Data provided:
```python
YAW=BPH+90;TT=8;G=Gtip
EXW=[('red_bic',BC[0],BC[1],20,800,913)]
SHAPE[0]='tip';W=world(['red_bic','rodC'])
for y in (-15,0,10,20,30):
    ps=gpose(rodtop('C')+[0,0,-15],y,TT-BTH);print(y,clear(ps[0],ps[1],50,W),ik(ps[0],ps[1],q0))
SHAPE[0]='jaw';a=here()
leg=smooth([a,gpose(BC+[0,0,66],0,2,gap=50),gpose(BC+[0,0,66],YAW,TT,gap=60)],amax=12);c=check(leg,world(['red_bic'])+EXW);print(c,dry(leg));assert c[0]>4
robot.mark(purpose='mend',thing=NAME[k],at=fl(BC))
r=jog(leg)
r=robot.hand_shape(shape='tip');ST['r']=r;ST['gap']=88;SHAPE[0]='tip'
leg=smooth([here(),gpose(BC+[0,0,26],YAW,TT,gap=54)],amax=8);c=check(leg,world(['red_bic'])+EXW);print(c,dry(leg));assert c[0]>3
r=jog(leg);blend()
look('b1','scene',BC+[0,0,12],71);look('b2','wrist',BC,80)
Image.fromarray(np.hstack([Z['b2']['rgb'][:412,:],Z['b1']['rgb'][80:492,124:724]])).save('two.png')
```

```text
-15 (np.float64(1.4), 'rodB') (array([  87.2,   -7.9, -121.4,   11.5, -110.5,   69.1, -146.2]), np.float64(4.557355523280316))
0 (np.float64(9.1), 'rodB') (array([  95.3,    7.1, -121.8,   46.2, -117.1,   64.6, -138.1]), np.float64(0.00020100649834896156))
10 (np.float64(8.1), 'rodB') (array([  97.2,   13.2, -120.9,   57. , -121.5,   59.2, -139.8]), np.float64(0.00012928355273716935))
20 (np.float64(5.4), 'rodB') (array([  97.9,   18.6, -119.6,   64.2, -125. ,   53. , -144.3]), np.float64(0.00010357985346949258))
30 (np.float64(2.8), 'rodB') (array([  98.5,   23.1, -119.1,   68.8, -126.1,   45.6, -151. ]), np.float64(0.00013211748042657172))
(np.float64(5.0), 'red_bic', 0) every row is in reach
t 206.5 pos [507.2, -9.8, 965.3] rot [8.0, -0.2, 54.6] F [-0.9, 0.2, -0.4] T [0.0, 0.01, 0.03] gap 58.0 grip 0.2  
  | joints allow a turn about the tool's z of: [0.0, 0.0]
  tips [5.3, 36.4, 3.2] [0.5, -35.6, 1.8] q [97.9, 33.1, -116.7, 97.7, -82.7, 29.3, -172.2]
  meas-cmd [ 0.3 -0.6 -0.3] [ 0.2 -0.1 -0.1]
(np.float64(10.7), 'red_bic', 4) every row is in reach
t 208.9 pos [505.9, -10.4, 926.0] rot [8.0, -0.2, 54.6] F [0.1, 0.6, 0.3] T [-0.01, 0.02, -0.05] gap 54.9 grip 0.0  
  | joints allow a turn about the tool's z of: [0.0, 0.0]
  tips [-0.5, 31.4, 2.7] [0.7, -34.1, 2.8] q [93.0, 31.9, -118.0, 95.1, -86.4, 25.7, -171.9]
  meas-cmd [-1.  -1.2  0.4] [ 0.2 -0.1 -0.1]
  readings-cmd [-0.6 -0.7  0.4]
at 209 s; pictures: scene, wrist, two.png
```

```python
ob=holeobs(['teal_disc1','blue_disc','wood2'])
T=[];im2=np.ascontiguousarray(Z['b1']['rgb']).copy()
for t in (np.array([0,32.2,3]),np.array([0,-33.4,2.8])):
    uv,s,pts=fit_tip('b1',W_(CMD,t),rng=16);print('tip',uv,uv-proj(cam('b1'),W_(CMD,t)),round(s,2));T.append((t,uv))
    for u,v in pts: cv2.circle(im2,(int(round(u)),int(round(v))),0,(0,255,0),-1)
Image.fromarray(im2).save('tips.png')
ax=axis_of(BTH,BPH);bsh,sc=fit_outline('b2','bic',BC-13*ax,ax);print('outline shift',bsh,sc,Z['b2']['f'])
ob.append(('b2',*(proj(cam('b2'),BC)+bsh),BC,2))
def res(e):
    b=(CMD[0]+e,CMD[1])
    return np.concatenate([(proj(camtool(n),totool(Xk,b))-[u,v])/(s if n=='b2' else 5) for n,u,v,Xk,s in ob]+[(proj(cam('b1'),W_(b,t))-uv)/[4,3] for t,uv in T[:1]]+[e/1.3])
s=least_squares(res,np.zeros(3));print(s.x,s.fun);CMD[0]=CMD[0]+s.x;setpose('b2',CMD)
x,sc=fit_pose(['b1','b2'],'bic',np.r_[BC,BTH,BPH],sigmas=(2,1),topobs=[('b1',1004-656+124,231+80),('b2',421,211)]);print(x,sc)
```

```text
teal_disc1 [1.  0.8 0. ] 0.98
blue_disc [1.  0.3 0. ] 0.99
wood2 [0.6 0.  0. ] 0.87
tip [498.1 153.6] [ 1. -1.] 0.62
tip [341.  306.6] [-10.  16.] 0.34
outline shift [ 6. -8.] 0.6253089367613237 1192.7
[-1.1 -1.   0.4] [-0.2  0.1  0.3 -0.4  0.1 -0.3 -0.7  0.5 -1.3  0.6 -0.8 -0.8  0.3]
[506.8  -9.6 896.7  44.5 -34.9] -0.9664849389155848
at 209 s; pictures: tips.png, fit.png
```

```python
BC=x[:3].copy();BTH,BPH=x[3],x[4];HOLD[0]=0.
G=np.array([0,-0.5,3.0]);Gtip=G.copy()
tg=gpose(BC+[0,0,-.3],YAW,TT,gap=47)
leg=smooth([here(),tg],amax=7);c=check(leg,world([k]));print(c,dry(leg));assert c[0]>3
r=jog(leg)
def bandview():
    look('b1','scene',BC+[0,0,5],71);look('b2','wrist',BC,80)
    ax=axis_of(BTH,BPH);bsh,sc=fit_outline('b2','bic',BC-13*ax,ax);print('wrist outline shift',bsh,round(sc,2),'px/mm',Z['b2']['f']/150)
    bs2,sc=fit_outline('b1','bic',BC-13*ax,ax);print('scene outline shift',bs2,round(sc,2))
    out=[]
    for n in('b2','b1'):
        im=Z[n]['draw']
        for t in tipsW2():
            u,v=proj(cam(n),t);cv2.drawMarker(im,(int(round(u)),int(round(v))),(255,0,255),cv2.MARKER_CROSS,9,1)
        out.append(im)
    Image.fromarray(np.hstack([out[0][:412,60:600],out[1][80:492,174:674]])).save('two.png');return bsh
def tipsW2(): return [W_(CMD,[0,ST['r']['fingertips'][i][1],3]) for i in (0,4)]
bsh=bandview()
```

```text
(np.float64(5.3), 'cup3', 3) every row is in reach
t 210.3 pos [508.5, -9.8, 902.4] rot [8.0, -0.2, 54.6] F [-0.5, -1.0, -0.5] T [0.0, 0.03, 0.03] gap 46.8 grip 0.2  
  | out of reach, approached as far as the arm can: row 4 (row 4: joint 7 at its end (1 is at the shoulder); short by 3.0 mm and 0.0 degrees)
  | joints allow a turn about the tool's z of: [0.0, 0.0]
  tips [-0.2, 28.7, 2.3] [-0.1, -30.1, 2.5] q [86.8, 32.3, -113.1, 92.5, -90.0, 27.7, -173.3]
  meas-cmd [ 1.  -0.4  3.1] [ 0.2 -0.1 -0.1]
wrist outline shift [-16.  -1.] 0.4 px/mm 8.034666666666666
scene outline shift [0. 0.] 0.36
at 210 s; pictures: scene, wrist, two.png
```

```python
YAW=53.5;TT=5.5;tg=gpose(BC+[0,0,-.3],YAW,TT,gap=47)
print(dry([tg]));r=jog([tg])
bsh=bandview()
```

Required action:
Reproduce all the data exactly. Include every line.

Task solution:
```python
YAW=BPH+90;TT=8;G=Gtip
EXW=[('red_bic',BC[0],BC[1],20,800,913)]
SHAPE[0]='tip';W=world(['red_bic','rodC'])
for y in (-15,0,10,20,30):
    ps=gpose(rodtop('C')+[0,0,-15],y,TT-BTH);print(y,clear(ps[0],ps[1],50,W),ik(ps[0],ps[1],q0))
SHAPE[0]='jaw';a=here()
leg=smooth([a,gpose(BC+[0,0,66],0,2,gap=50),gpose(BC+[0,0,66],YAW,TT,gap=60)],amax=12);c=check(leg,world(['red_bic'])+EXW);print(c,dry(leg));assert c[0]>4
robot.mark(purpose='mend',thing=NAME[k],at=fl(BC))
r=jog(leg)
r=robot.hand_shape(shape='tip');ST['r']=r;ST['gap']=88;SHAPE[0]='tip'
leg=smooth([here(),gpose(BC+[0,0,26],YAW,TT,gap=54)],amax=8);c=check(leg,world(['red_bic'])+EXW);print(c,dry(leg));assert c[0]>3
r=jog(leg);blend()
look('b1','scene',BC+[0,0,12],71);look('b2','wrist',BC,80)
Image.fromarray(np.hstack([Z['b2']['rgb'][:412,:],Z['b1']['rgb'][80:492,124:724]])).save('two.png')
```

```text
-15 (np.float64(1.4), 'rodB') (array([  87.2,   -7.9, -121.4,   11.5, -110.5,   69.1, -146.2]), np.float64(4.557355523280316))
0 (np.float64(9.1), 'rodB') (array([  95.3,    7.1, -121.8,   46.2, -117.1,   64.6, -138.1]), np.float64(0.00020100649834896156))
10 (np.float64(8.1), 'rodB') (array([  97.2,   13.2, -120.9,   57. , -121.5,   59.2, -139.8]), np.float64(0.00012928355273716935))
20 (np.float64(5.4), 'rodB') (array([  97.9,   18.6, -119.6,   64.2, -125. ,   53. , -144.3]), np.float64(0.00010357985346949258))
30 (np.float64(2.8), 'rodB') (array([  98.5,   23.1, -119.1,   68.8, -126.1,   45.6, -151. ]), np.float64(0.00013211748042657172))
(np.float64(5.0), 'red_bic', 0) every row is in reach
t 206.5 pos [507.2, -9.8, 965.3] rot [8.0, -0.2, 54.6] F [-0.9, 0.2, -0.4] T [0.0, 0.01, 0.03] gap 58.0 grip 0.2  
  | joints allow a turn about the tool's z of: [0.0, 0.0]
  tips [5.3, 36.4, 3.2] [0.5, -35.6, 1.8] q [97.9, 33.1, -116.7, 97.7, -82.7, 29.3, -172.2]
  meas-cmd [ 0.3 -0.6 -0.3] [ 0.2 -0.1 -0.1]
(np.float64(10.7), 'red_bic', 4) every row is in reach
t 208.9 pos [505.9, -10.4, 926.0] rot [8.0, -0.2, 54.6] F [0.1, 0.6, 0.3] T [-0.01, 0.02, -0.05] gap 54.9 grip 0.0  
  | joints allow a turn about the tool's z of: [0.0, 0.0]
  tips [-0.5, 31.4, 2.7] [0.7, -34.1, 2.8] q [93.0, 31.9, -118.0, 95.1, -86.4, 25.7, -171.9]
  meas-cmd [-1.  -1.2  0.4] [ 0.2 -0.1 -0.1]
  readings-cmd [-0.6 -0.7  0.4]
at 209 s; pictures: scene, wrist, two.png
```

```python
ob=holeobs(['teal_disc1','blue_disc','wood2'])
T=[];im2=np.ascontiguousarray(Z['b1']['rgb']).copy()
for t in (np.array([0,32.2,3]),np.array([0,-33.4,2.8])):
    uv,s,pts=fit_tip('b1',W_(CMD,t),rng=16);print('tip',uv,uv-proj(cam('b1'),W_(CMD,t)),round(s,2));T.append((t,uv))
    for u,v in pts: cv2.circle(im2,(int(round(u)),int(round(v))),0,(0,255,0),-1)
Image.fromarray(im2).save('tips.png')
ax=axis_of(BTH,BPH);bsh,sc=fit_outline('b2','bic',BC-13*ax,ax);print('outline shift',bsh,sc,Z['b2']['f'])
ob.append(('b2',*(proj(cam('b2'),BC)+bsh),BC,2))
def res(e):
    b=(CMD[0]+e,CMD[1])
    return np.concatenate([(proj(camtool(n),totool(Xk,b))-[u,v])/(s if n=='b2' else 5) for n,u,v,Xk,s in ob]+[(proj(cam('b1'),W_(b,t))-uv)/[4,3] for t,uv in T[:1]]+[e/1.3])
s=least_squares(res,np.zeros(3));print(s.x,s.fun);CMD[0]=CMD[0]+s.x;setpose('b2',CMD)
x,sc=fit_pose(['b1','b2'],'bic',np.r_[BC,BTH,BPH],sigmas=(2,1),topobs=[('b1',1004-656+124,231+80),('b2',421,211)]);print(x,sc)
```

```text
teal_disc1 [1.  0.8 0. ] 0.98
blue_disc [1.  0.3 0. ] 0.99
wood2 [0.6 0.  0. ] 0.87
tip [498.1 153.6] [ 1. -1.] 0.62
tip [341.  306.6] [-10.  16.] 0.34
outline shift [ 6. -8.] 0.6253089367613237 1192.7
[-1.1 -1.   0.4] [-0.2  0.1  0.3 -0.4  0.1 -0.3 -0.7  0.5 -1.3  0.6 -0.8 -0.8  0.3]
[506.8  -9.6 896.7  44.5 -34.9] -0.9664849389155848
at 209 s; pictures: tips.png, fit.png
```

```python
BC=x[:3].copy();BTH,BPH=x[3],x[4];HOLD[0]=0.
G=np.array([0,-0.5,3.0]);Gtip=G.copy()
tg=gpose(BC+[0,0,-.3],YAW,TT,gap=47)
leg=smooth([here(),tg],amax=7);c=check(leg,world([k]));print(c,dry(leg));assert c[0]>3
r=jog(leg)
def bandview():
    look('b1','scene',BC+[0,0,5],71);look('b2','wrist',BC,80)
    ax=axis_of(BTH,BPH);bsh,sc=fit_outline('b2','bic',BC-13*ax,ax);print('wrist outline shift',bsh,round(sc,2),'px/mm',Z['b2']['f']/150)
    bs2,sc=fit_outline('b1','bic',BC-13*ax,ax);print('scene outline shift',bs2,round(sc,2))
    out=[]
    for n in('b2','b1'):
        im=Z[n]['draw']
        for t in tipsW2():
            u,v=proj(cam(n),t);cv2.drawMarker(im,(int(round(u)),int(round(v))),(255,0,255),cv2.MARKER_CROSS,9,1)
        out.append(im)
    Image.fromarray(np.hstack([out[0][:412,60:600],out[1][80:492,174:674]])).save('two.png');return bsh
def tipsW2(): return [W_(CMD,[0,ST['r']['fingertips'][i][1],3]) for i in (0,4)]
bsh=bandview()
```

```text
(np.float64(5.3), 'cup3', 3) every row is in reach
t 210.3 pos [508.5, -9.8, 902.4] rot [8.0, -0.2, 54.6] F [-0.5, -1.0, -0.5] T [0.0, 0.03, 0.03] gap 46.8 grip 0.2  
  | out of reach, approached as far as the arm can: row 4 (row 4: joint 7 at its end (1 is at the shoulder); short by 3.0 mm and 0.0 degrees)
  | joints allow a turn about the tool's z of: [0.0, 0.0]
  tips [-0.2, 28.7, 2.3] [-0.1, -30.1, 2.5] q [86.8, 32.3, -113.1, 92.5, -90.0, 27.7, -173.3]
  meas-cmd [ 1.  -0.4  3.1] [ 0.2 -0.1 -0.1]
wrist outline shift [-16.  -1.] 0.4 px/mm 8.034666666666666
scene outline shift [0. 0.] 0.36
at 210 s; pictures: scene, wrist, two.png
```

```python
YAW=53.5;TT=5.5;tg=gpose(BC+[0,0,-.3],YAW,TT,gap=47)
print(dry([tg]));r=jog([tg])
bsh=bandview()
```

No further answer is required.